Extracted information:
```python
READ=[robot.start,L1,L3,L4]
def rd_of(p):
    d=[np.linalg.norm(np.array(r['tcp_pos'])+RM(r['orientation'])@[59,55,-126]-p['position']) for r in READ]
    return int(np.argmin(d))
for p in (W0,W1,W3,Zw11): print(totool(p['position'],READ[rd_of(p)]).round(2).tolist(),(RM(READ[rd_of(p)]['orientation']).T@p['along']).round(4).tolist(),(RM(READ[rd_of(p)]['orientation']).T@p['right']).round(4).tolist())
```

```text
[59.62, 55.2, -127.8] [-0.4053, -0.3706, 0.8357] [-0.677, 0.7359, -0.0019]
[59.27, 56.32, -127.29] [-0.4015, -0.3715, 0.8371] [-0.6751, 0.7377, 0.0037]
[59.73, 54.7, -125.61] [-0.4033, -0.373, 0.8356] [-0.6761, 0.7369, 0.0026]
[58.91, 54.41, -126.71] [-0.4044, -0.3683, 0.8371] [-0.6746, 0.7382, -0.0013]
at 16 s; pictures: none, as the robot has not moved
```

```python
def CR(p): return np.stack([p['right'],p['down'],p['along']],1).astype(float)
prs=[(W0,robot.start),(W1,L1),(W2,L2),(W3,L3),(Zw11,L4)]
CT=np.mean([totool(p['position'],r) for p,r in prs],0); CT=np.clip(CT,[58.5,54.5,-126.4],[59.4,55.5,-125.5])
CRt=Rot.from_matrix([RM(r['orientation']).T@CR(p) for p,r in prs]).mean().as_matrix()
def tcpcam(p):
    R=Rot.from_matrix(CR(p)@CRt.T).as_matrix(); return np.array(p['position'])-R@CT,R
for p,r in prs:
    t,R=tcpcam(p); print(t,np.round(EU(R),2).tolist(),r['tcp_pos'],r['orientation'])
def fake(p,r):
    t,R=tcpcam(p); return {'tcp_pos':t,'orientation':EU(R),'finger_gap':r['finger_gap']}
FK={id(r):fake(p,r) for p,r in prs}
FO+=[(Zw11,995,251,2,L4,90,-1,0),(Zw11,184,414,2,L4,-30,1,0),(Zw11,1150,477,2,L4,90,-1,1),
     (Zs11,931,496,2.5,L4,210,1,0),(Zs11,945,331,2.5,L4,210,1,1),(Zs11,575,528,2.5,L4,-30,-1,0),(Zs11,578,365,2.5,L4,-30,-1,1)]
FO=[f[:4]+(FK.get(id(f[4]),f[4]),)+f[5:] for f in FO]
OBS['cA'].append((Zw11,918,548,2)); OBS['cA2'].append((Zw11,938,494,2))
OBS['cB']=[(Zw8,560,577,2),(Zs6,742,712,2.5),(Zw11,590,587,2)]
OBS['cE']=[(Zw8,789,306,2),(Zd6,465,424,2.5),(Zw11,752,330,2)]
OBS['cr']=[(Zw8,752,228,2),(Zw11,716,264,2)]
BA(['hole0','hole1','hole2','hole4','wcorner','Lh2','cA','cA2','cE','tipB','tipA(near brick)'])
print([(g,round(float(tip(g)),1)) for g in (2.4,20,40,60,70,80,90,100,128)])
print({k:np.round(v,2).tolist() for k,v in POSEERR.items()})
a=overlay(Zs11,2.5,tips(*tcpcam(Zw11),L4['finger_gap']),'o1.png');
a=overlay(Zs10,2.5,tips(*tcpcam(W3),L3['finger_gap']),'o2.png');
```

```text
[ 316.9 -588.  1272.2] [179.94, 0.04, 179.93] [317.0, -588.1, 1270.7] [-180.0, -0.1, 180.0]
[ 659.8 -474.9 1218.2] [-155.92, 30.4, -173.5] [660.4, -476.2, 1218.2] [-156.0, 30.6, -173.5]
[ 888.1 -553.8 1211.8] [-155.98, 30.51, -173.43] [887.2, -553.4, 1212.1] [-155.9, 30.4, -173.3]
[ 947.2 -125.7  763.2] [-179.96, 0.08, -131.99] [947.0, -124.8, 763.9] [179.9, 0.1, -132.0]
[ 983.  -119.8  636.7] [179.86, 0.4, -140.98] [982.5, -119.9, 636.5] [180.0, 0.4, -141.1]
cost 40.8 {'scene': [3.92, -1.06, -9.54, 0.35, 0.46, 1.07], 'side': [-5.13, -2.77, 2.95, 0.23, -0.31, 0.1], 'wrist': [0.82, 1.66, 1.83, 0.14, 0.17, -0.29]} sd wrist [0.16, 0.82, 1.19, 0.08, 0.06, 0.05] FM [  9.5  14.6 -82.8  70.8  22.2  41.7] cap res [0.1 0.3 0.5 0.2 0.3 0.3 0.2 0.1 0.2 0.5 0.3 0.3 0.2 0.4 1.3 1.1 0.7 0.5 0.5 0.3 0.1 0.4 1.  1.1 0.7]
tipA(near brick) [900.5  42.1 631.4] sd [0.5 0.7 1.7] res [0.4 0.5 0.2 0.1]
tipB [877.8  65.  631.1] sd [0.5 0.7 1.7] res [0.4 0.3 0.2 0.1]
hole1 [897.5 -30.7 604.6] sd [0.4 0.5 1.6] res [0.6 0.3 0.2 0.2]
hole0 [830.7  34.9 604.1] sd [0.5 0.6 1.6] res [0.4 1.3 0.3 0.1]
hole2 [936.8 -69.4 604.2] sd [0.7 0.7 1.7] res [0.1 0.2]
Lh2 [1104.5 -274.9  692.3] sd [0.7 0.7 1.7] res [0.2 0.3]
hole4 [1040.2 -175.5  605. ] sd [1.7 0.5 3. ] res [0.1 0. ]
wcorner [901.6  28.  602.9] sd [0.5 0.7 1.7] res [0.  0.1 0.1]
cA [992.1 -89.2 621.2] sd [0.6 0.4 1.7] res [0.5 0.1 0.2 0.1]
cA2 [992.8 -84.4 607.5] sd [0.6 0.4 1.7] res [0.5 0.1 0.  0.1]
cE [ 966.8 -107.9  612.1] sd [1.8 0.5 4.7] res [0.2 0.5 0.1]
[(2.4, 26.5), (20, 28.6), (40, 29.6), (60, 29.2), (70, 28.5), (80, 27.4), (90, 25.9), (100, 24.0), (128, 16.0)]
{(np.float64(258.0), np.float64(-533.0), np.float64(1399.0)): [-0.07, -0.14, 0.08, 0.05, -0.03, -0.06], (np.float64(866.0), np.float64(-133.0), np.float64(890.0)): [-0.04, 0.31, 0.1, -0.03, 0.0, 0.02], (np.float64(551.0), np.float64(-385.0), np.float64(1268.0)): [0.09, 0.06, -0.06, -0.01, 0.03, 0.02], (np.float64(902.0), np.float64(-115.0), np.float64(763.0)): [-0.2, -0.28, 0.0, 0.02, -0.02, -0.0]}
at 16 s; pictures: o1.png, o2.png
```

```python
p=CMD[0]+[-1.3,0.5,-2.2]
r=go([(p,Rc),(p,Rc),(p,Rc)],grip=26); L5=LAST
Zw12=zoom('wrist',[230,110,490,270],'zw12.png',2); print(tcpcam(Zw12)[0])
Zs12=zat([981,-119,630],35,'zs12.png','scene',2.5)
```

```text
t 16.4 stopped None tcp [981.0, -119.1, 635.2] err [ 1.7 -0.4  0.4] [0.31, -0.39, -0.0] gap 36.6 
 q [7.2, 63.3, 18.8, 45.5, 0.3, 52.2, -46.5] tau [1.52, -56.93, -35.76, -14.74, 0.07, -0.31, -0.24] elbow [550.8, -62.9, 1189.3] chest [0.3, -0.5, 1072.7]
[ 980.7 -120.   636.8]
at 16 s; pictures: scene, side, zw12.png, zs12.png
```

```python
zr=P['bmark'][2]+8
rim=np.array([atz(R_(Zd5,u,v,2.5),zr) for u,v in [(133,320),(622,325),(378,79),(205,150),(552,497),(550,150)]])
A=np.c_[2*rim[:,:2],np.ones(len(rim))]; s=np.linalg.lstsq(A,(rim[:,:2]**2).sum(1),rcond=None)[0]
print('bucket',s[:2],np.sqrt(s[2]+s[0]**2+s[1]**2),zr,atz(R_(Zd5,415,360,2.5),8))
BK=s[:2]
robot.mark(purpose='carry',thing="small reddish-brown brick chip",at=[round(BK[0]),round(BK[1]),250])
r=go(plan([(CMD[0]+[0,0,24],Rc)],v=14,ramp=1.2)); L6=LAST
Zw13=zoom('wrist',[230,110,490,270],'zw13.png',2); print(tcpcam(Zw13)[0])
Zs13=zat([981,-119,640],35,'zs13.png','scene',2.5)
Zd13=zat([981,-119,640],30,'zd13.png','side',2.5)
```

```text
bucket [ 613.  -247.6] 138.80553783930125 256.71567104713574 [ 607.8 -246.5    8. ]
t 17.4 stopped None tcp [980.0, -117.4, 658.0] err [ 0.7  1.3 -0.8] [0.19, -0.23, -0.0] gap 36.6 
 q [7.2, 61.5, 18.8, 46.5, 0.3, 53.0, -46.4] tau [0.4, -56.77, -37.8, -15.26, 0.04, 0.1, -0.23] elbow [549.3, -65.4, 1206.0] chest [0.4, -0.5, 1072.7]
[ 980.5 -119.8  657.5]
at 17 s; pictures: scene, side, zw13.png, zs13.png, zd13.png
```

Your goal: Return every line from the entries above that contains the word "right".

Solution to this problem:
for p in (W0,W1,W3,Zw11): print(totool(p['position'],READ[rd_of(p)]).round(2).tolist(),(RM(READ[rd_of(p)]['orientation']).T@p['along']).round(4).tolist(),(RM(READ[rd_of(p)]['orientation']).T@p['right']).round(4).tolist())
def CR(p): return np.stack([p['right'],p['down'],p['along']],1).astype(float)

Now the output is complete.